I’ve been playing Angry Birds lately. I’m good at it, in the sense that I’m able to beat a game that was designed to be beaten by children. I get past every level, with one, two, or three stars. After I finish a group of levels this way, I go back and try and get 3 stars on all the levels where I didn’t the first time.

One thing I do to help with this is to pay attention to my points-per-bird average (good old PPB). If I need 100,000 points to pass a level, and I have 3 birds, I need 34,000 PPB. This matters, because if I only get 6,000 on the first bird, it is probably not worth my time to keep going on that level — I should hit restart. This is a good strategy, and gets me 3 stars often.
There’s a hidden assumption here: that throws are independent. This is not always true. Sometimes I need to take a lower PPB on the first bird to set me up for the next throw. If I get 6,000 on the first throw, but that exposes a box of TNT and I can get 90,000 on the second, then my standard of “6,000 PPB is too low” is flawed for that level (even though it’s a good idea for a starting point). If I don’t get 3 stars on a level with my PPB strategy within 15 minutes, I start looking for other openings.
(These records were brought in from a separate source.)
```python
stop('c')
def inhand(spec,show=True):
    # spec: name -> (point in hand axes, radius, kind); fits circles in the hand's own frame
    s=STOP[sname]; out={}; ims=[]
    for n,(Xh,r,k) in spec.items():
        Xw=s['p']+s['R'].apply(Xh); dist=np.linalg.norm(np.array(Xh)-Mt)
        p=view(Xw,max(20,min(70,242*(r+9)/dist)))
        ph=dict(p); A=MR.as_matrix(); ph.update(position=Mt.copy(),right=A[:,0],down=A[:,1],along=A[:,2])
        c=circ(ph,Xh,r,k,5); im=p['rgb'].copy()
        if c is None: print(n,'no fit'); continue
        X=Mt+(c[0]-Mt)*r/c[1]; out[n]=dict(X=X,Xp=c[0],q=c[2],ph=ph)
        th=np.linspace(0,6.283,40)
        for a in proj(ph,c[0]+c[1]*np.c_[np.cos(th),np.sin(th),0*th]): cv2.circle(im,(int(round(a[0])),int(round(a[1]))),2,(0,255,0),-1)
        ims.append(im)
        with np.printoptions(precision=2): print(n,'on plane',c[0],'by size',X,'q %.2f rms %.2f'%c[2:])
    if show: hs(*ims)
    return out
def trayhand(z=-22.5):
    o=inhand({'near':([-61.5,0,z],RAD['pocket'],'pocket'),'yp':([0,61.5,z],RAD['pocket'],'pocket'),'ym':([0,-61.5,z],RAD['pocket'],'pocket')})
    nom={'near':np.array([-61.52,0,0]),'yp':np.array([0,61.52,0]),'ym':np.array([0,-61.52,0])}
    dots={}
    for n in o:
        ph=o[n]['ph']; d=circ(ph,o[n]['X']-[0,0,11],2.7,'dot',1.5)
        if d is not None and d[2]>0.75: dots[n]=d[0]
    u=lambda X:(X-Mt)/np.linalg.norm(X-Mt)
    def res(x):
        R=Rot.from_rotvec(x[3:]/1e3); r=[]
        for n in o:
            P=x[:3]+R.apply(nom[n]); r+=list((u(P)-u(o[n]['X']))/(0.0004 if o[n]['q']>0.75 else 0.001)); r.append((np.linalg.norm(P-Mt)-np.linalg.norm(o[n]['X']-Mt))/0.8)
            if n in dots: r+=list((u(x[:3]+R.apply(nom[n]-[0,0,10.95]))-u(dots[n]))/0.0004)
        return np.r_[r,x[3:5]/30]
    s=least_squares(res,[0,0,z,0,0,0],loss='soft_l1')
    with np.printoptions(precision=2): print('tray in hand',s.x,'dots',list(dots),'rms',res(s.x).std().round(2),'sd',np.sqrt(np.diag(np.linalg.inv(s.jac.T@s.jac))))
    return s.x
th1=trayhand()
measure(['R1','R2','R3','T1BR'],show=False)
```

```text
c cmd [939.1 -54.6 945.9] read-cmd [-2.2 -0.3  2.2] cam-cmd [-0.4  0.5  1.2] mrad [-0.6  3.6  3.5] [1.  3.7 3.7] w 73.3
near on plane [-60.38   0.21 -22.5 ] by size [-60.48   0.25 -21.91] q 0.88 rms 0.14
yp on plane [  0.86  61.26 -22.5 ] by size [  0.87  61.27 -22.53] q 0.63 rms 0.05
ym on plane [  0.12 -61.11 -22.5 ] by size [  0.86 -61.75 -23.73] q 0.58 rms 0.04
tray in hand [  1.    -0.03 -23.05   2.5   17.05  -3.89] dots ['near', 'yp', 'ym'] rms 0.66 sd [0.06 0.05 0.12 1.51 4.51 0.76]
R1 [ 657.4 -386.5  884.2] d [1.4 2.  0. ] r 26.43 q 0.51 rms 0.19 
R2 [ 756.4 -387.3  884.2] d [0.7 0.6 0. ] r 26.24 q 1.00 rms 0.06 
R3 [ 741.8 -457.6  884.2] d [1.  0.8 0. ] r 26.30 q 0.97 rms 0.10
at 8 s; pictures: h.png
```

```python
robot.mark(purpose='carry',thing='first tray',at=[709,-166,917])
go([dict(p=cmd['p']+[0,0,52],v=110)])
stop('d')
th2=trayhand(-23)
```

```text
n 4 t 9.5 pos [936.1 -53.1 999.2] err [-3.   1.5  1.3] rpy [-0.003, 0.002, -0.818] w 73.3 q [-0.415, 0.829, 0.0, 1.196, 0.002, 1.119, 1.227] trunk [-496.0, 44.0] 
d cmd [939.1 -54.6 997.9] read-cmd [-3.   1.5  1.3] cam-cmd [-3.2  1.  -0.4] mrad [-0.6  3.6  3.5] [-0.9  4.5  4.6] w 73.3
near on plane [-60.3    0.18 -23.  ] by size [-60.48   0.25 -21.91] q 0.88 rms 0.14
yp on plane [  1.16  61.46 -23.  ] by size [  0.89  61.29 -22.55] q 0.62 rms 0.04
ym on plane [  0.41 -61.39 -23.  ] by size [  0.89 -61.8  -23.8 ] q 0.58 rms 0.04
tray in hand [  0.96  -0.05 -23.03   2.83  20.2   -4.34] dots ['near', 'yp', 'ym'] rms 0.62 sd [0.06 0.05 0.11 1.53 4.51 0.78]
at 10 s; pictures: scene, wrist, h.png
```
Question hidden assumptions. It’s what Richard Feynman did, with his belief that all problems should be solved from first principles. He’d take even the most basic and widely accepted answers, strip them down, and re-derive the answers himself. I think it’s one of the things that led to him being so effective (a lot of people consider him a modern day Einstein, except his discoveries aren’t as consumer-friendly as e=mc^2, so he doesn’t have the same pop culture awareness). In doing this, he’d run into all sorts of assumptions that people were making (without realizing it), sometimes leading them away from a useful piece of information.